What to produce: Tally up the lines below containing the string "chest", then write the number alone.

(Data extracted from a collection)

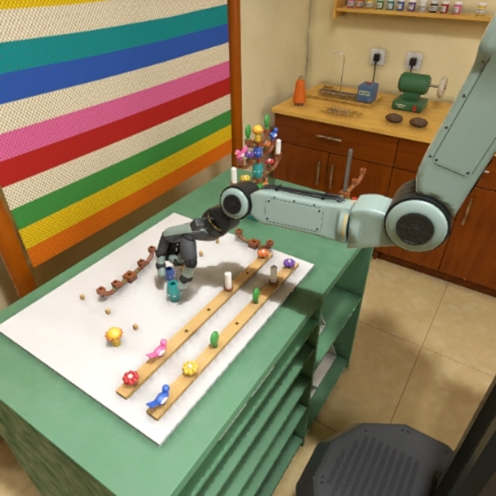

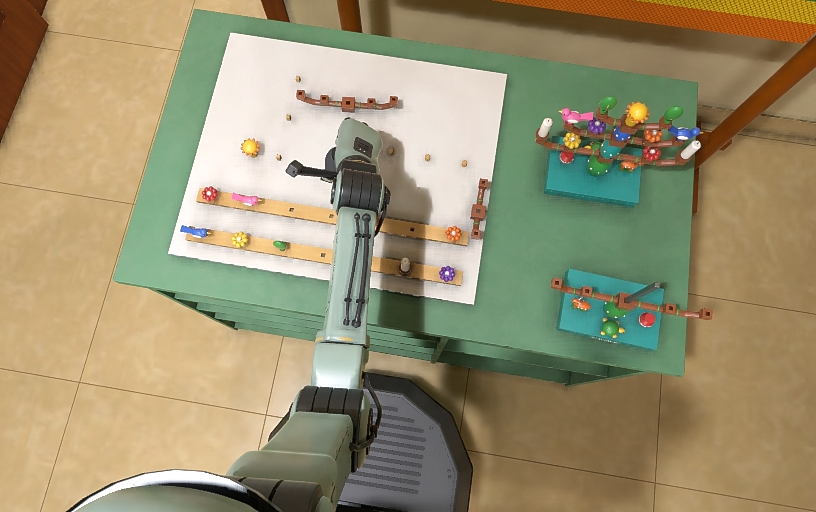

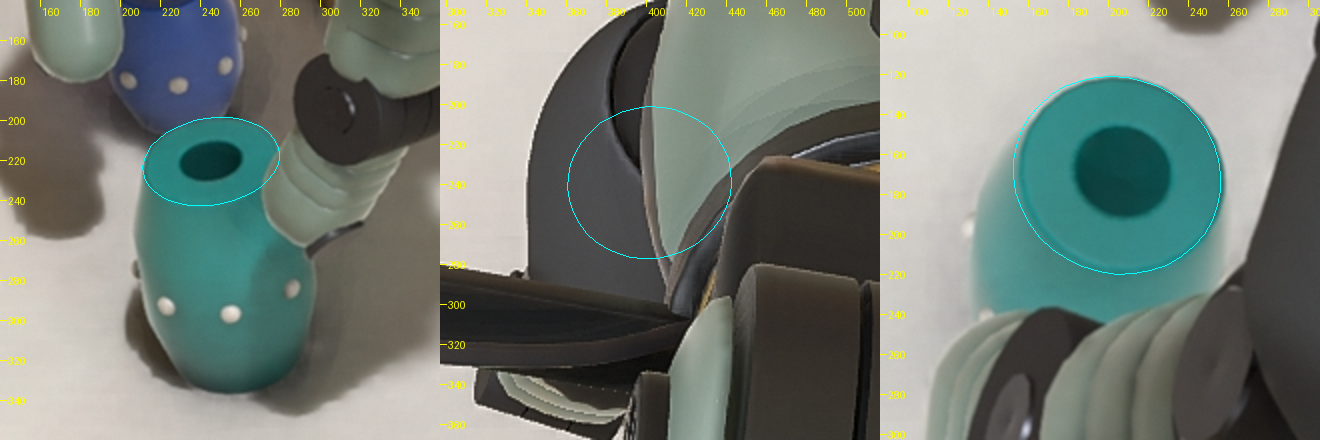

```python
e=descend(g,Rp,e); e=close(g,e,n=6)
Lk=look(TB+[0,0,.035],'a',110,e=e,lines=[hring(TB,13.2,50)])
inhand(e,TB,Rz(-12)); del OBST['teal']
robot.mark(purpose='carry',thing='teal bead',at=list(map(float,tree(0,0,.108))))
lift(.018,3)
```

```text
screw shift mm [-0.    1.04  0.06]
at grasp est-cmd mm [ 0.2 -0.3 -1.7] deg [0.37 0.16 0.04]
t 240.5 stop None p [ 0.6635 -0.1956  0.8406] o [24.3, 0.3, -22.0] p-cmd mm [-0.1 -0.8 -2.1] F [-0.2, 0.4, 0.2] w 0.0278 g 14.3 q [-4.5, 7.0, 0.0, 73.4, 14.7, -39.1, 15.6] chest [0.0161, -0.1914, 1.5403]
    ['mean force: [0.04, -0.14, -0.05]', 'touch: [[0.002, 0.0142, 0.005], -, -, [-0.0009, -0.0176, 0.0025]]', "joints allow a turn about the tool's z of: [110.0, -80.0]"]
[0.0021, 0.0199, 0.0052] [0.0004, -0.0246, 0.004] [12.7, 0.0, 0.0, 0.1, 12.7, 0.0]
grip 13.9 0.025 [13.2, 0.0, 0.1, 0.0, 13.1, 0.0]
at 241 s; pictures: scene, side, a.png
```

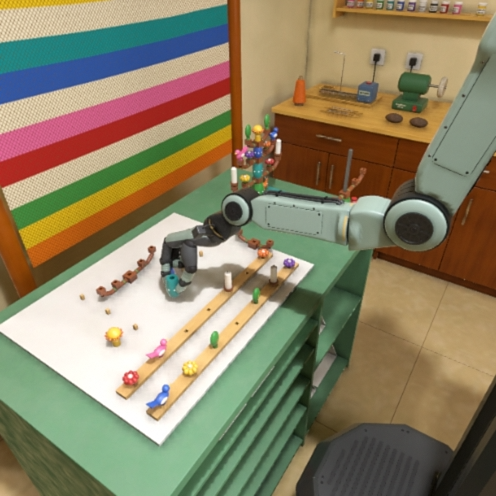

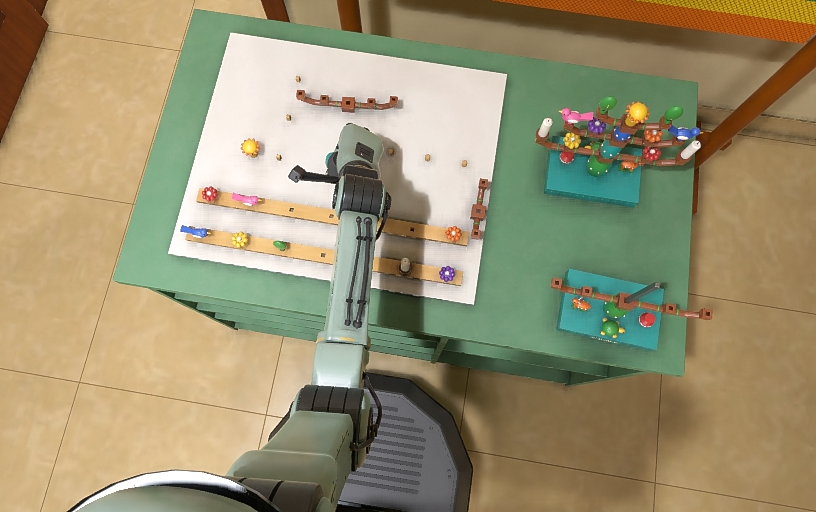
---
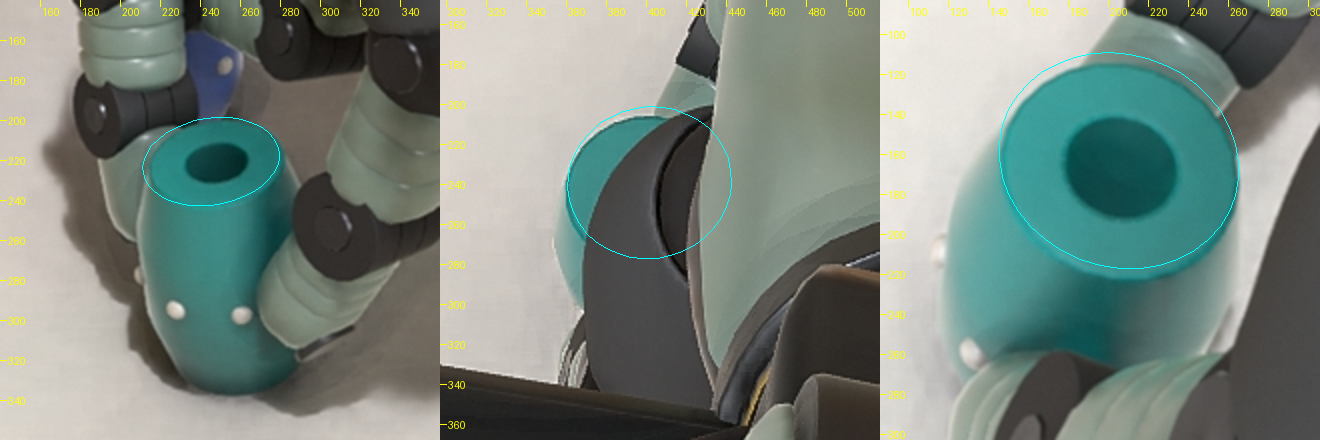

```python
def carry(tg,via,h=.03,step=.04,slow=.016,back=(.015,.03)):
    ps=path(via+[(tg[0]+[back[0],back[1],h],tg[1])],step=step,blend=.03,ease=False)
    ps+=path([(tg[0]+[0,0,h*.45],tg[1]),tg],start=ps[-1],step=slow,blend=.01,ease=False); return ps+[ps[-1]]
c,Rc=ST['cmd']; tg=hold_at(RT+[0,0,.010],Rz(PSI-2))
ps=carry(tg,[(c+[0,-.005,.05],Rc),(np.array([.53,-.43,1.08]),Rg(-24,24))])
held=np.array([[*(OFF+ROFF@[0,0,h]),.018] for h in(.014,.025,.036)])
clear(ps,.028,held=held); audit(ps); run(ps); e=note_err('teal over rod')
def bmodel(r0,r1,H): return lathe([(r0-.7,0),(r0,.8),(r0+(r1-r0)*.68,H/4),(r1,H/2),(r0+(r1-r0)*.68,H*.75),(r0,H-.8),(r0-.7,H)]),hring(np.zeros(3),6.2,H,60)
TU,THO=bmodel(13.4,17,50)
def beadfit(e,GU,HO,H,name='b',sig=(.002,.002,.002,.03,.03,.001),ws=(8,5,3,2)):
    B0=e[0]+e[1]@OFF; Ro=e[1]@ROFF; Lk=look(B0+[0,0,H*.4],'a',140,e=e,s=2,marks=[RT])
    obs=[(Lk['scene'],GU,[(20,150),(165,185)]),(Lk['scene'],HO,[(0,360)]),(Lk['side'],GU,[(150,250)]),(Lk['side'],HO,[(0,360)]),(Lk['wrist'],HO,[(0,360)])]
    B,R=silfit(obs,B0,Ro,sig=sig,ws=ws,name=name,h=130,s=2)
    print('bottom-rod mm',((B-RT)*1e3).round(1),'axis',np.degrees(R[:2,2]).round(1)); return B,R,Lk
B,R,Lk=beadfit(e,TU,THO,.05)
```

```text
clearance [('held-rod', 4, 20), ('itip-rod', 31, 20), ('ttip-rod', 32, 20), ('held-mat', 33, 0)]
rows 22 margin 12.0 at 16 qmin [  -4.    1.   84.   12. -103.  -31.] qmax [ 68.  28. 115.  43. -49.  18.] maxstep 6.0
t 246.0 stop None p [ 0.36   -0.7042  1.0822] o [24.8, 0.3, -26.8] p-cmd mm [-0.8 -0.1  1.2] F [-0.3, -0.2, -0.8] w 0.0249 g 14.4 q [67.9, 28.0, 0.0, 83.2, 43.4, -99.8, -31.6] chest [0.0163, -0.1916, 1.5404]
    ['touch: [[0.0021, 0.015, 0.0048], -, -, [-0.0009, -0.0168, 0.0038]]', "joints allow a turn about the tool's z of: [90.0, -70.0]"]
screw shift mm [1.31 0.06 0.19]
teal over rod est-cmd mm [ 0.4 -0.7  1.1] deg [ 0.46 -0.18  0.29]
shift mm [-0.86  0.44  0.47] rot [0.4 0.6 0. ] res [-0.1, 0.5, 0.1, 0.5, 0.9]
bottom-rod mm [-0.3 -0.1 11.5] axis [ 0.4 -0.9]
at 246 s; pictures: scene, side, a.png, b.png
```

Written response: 2